Take the elevator to the tenth floor and stark white concrete walks stare back at visitors. Still, you might be thinking you made the wrong turn, but small black font that reads “Atelier” directs curious fashion enthusiast forward in the unadorned studio building. At the end of the hall Atelier waits with a storefront that looks less like the entrance to a boutique and more like the private quarters of a brooding Manhattan artist.

By this point the uninitiated have surely turned around; you’ll sure say “this cant be the right place” several times. But don’t quit yet. Only open the unassuming door and you will be greeted to a room of dark couture fashion. Labels like Maison Margiela, Julius, Y-3 and Rick Owens decorate the small room. While the fashion might be intimidating, Danny and Hazel greet visitors by the door and are happy to help with any questions.

When asked about the curious location for the boutique, Danny and Hazel smile. “This is only a temporary location,” Danny says. Atelier intends to move their boutique to a ground floor space eventually, but they chose Chelsea in order to keep the vision of the boutique clear: a venue to showcase artisan clothing.

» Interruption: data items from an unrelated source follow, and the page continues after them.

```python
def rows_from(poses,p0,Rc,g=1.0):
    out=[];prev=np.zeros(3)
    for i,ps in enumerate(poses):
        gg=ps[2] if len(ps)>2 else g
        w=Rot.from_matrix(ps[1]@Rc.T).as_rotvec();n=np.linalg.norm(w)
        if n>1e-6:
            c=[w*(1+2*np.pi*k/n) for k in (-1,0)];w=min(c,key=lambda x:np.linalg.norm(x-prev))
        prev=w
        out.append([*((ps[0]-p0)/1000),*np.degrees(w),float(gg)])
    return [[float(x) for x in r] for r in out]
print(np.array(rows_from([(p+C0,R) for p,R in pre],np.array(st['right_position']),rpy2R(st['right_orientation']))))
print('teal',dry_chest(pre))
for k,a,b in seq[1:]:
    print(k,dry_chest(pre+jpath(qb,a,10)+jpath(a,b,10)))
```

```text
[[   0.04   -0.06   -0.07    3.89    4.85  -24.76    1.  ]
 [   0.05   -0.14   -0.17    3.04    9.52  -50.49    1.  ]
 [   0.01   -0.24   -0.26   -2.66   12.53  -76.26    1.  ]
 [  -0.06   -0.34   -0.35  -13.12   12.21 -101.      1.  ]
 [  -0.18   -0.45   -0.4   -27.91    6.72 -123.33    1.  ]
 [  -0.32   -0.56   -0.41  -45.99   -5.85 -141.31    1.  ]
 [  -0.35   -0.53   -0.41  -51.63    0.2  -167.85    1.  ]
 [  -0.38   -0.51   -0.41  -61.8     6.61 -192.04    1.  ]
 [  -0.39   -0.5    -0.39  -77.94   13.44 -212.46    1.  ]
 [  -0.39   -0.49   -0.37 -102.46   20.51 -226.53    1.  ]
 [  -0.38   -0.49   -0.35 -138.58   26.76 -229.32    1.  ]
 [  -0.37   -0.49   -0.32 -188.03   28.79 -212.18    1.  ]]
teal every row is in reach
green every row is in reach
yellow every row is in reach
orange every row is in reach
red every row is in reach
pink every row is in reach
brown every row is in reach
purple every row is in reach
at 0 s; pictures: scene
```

“We wanted to keep the space away from Soho and those other commercial places,” Danny explains. “It allows the store to hold onto its feel of exclusivity.”

Exclusive is one of the many qualities that define Atelier. Looking at Ateliers site, only a brief abstract of white font with hours of operation and location are visible. There is something undoubtedly seductive about the stores mystic. A type of deliberate elusiveness that parallels the designs they carry like Yamamoto and Owens or the obscurity of Margiela.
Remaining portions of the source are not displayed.